Less frequently, damage was measured in terms of the size of affected hayfields (ranging from 100 to 1,700 hectares), the weight of unharvested hay, or financial losses, which were estimated at 5–10 million tenge per year.
For many farms, losses averaged around 3.3 million tenge, but due to very large farms, the total damage — when distributed across all farms — amounted to approximately 10 million tenge.
Damage to forage crops was assessed similarly. While the affected areas were smaller, the financial impact per unit of land was greater due to higher yields. In addition to lost profits, farmers also faced direct investment losses, including expenses for seeds, agricultural treatments, and irrigation.

In one example, a respondent reported losing 20% of a 200-hectare Sudan grass field, resulting in investment losses of 1.8 million tenge and lost profits from hay sales totaling 3 million tenge, bringing the total loss to 4.8 million tenge.
Respondents did not provide specific estimates for damages related to watering places and pastures. Additionally, government agencies and other organizations did not conduct a proper quantitative assessment of these losses until 2024.
The peak of the conflict coincides with the saigas’ annual migration to lambing grounds in April-May, a time when livestock are also moved to summer pastures.
Climate conditions further exacerbate tensions, with droughts intensifying the struggle for resources.

The intensity of the conflict varies across the region, with some areas experiencing heightened tensions while others remain relatively unaffected. A key factor influencing this distribution is the availability and type of water sources. Additionally, livestock density and grazing pressure play a significant role in shaping the conflict dynamics.
Most respondents expressed a measured hostility toward saigas. While some acknowledge their ecological importance and role in nature, they remain uninterested in their broader impact and believe the population should be significantly reduced or relocated away from their lands. They see no direct benefits from the presence of saigas.
A smaller but vocal group — around 20% of respondents — holds a more extreme view, believing that saigas no longer have a place in the region and should be exterminated.
In contrast, approximately 15% of respondents recognize the ecological value of saigas, considering them beneficial for steppe ecosystems and valuable and aesthetically essential animals.
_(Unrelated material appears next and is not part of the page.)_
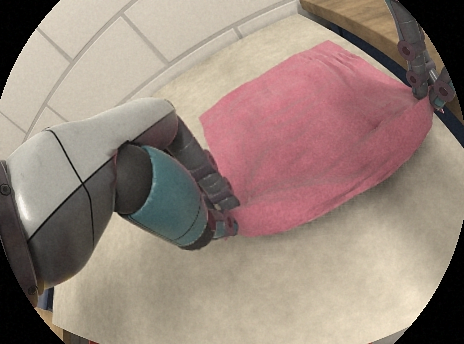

Local farmers see reducing the Ural saiga population as the only viable solution to the conflict. Those in the northern part of the region believe the optimal saiga population should be 100,000 to 150,000, while farmers in the southern part are more tolerant, suggesting they could coexist with 300,000 to 500,000.
At the same time, some farmers are willing to tolerate saigas on their land — but only if they receive full compensation for the economic losses caused by the animals.
Conference participants also highlighted another major challenge for farmers: climate change.
Increasingly frequent droughts, sharp temperature fluctuations, and other extreme weather conditions are affecting water availability and food supply.
Many farmers do not acknowledge climate change as a key factor and instead attribute all issues related to drying reservoirs and declining pastureland solely to the growing saiga population.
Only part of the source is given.